Que sait-on actuellement de lui, et quelles conséquences médicales et politiques en tirer ? Les premières données laissent penser que les vaccins actuels contre la Covid-19, à l’efficacité déjà limitée puisqu’ils n’ont pas d’effet sur la transmission du virus, seront probablement largement inefficaces contre Omicron. Ceci est pointé (mais pas encore strictement démontré) par deux ensembles d’observations. Petit un : Christian Althaus, de l’Université de Berne, explique que le taux d’infection par Omicron en Afrique du Sud montre qu’Omicron réinfecte des personnes supposément protégées. « C’est le type d’environnement idéal pour que des variants émergent », commente Althaus dans Nature. Il ne précise pas ce que désigne ce « c’ », mais il s’agit évidemment l’avantage sélectif donné à un nouveau variant quand la protection immunitaire de la population est entièrement ciblée contre un autre variant très différent. Petit deux : des chercheurs de l’Université Rockfeller à New-York ont, au mois de septembre, introduit des dizaines de mutations dans la protéine Spike de la Covid-19, qui correspondent en grande partie à celles trouvées chez Omicron : ils démontrent que ce Spike muté est résistant aux anticorps présents chez la plupart des personnes vaccinées. Dit autrement, l’immunité créée par la vaccination Covid est inefficace contre une forme de Spike proche de celle d’Omicron. Le Dr Paul Bienasz, directeur de l’équipe de recherche conclut donc qu’Omicron va « frapper fort ».

D’autres éléments de la réponse immunitaire pourraient bien sûr offrir une protection contre Omicron. En particulier, les personnes qui ont eu plusieurs expositions, notamment naturelles, à la Covid ont « de fortes chances d’avoir le potentiel de neutraliser Omicron », dit Bienasz. La raison en est simple : si la vaccination apprend à notre système immunitaire à devenir un sniper capable de tirer sur une cible unique, l’immunité naturelle permet par contre d’apprendre à atteindre les différentes formes de l’ennemi. C’est une réponse dite « polyclonale », dans laquelle la défense de l’organisme ne dépend pas d’un seul sniper au champ de vision étroit mais repose sur tout un bataillon.
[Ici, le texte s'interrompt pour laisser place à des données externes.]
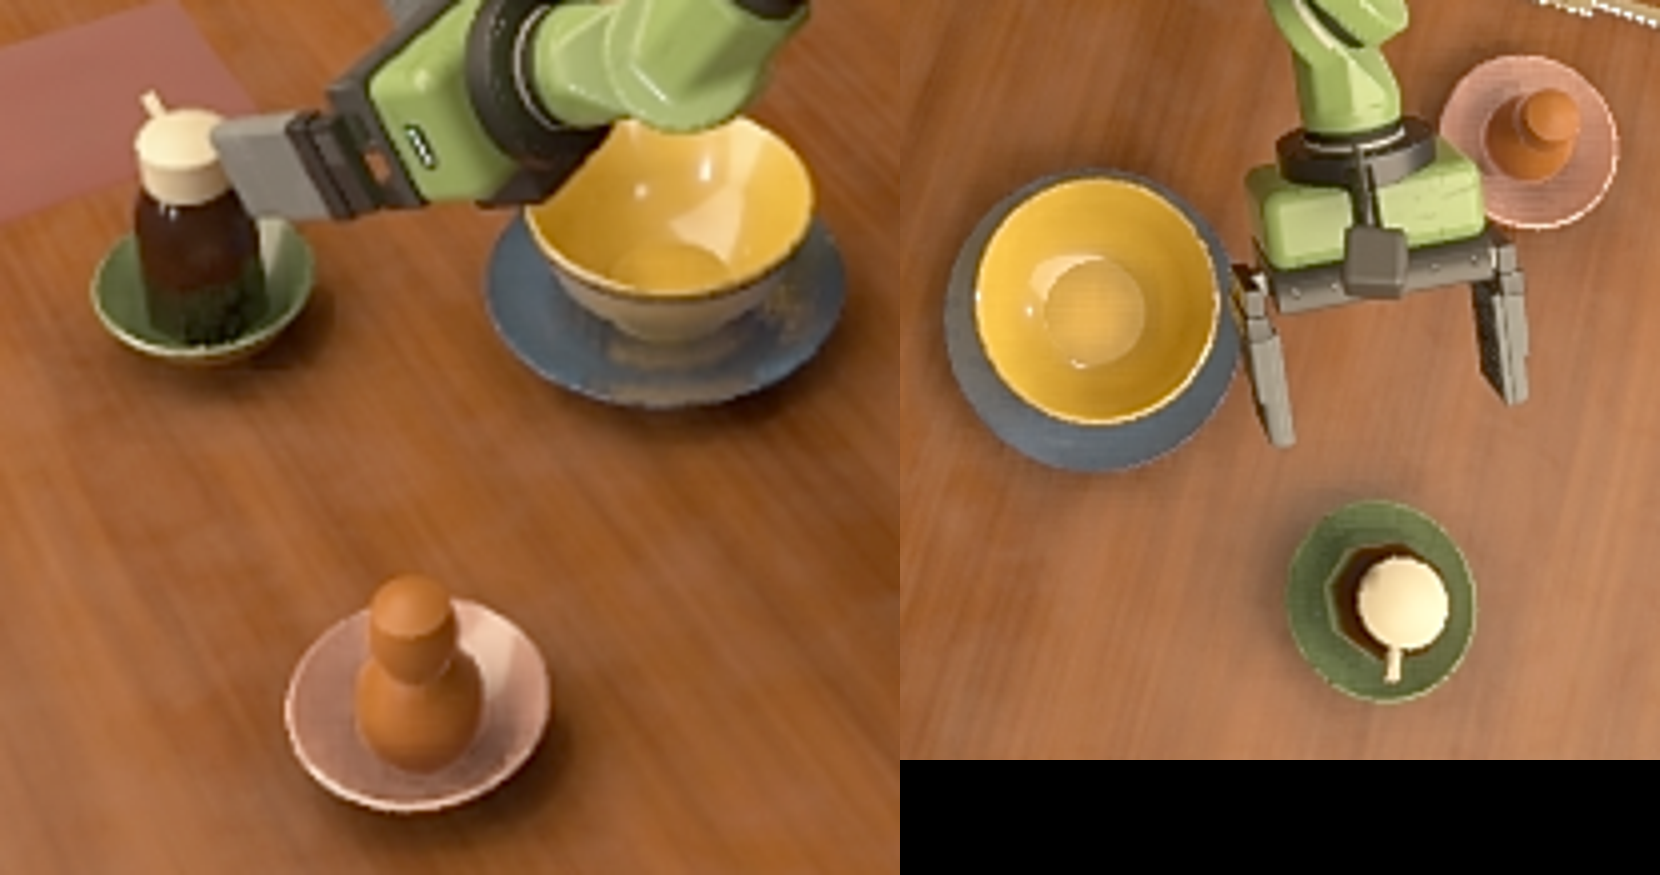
Comment le nouveau variant va-t-il faire son chemin ? « Omicron a le potentiel de se diffuser bien plus vite et d’infecter bien plus de gens que Delta », affirme Tom Wenseleers, de l’Université Catholique de Leuven, lui aussi cité par Nature. Il estime qu’Omicron pourrait infecter 3 à 6 fois plus de gens que Delta. Plus de 50 milliards d’euros de revenus facilement offerts à Pfizer et Moderna, un système de passe sanitaire qui a restreint les libertés de la population, une obligation vaccinale cachée et de dizaines de milliers d’effets secondaires parfois graves auraient donc été pour rien, et nous reviendrions à la situation de 2020. Si c’était le cas, les conséquences politiques d’Omicron pour les gouvernements en place, et pour la crédibilité générale du monde politique, seraient désastreuses.
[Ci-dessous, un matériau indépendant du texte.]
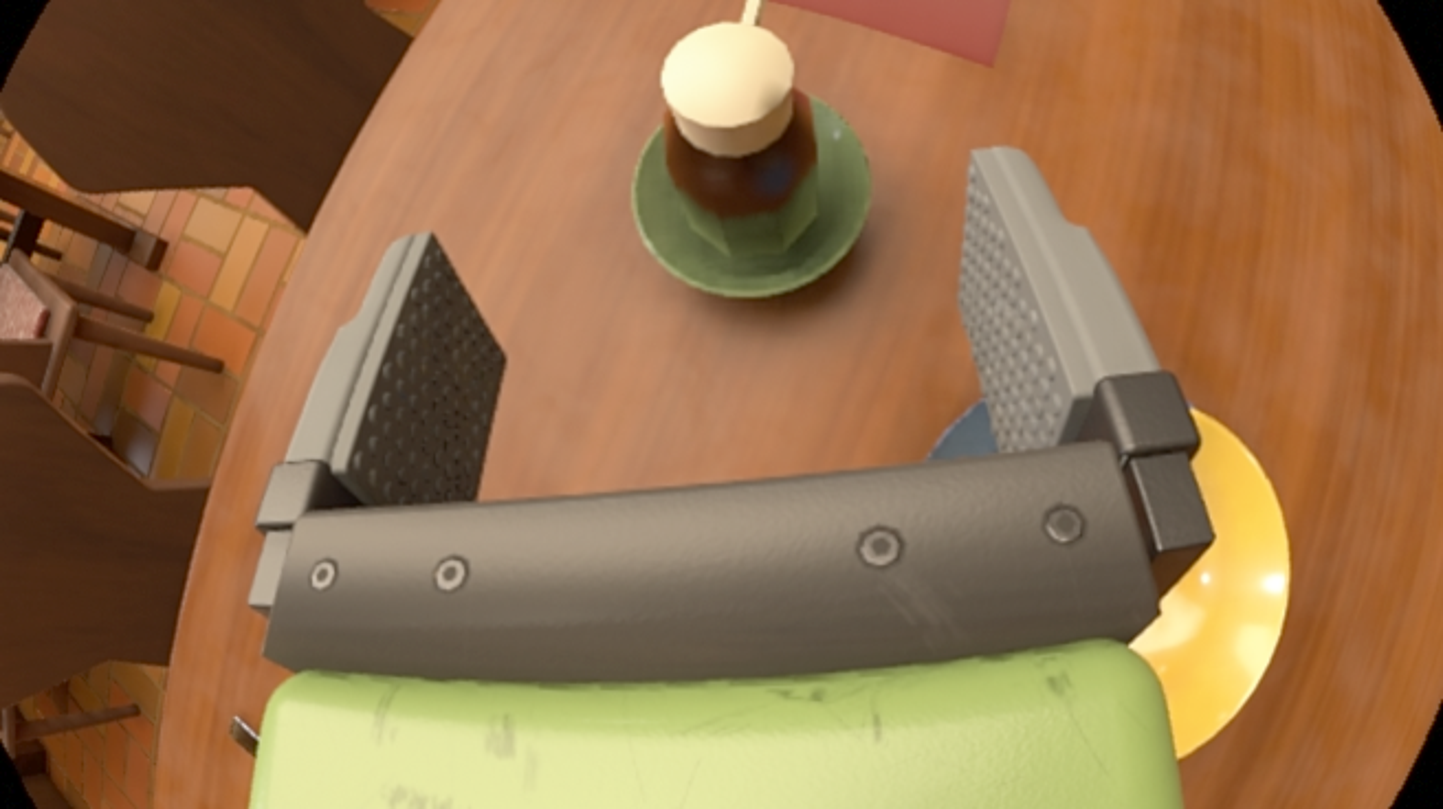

Mais Omicron pourrait aussi, si les premières données d’Afrique du Sud se confirment, marquer une transition vers un monde où l’hystérie Covid cesserait enfin : les infections observées en Afrique du Sud, si elles sont nombreuses, sont à ce jour toutes bénignes. Elles provoquent une infection des voies respiratoires supérieures mais pas des poumons. En gros, on tousse, mais on respire…

Dans ce cas, Omicron serait mille fois plus efficace que les masques, les lotions, les injonctions, les injections : plus rapide que Delta, il prendrait progressivement la place de celui-ci pour transformer la Covid-19 en un vulgaire rhume saisonnier. La nature et le temps auraient alors mieux fait que tous les experts, marchands de panique et soi-disant sachants, laissant une profonde leçon pour le futur.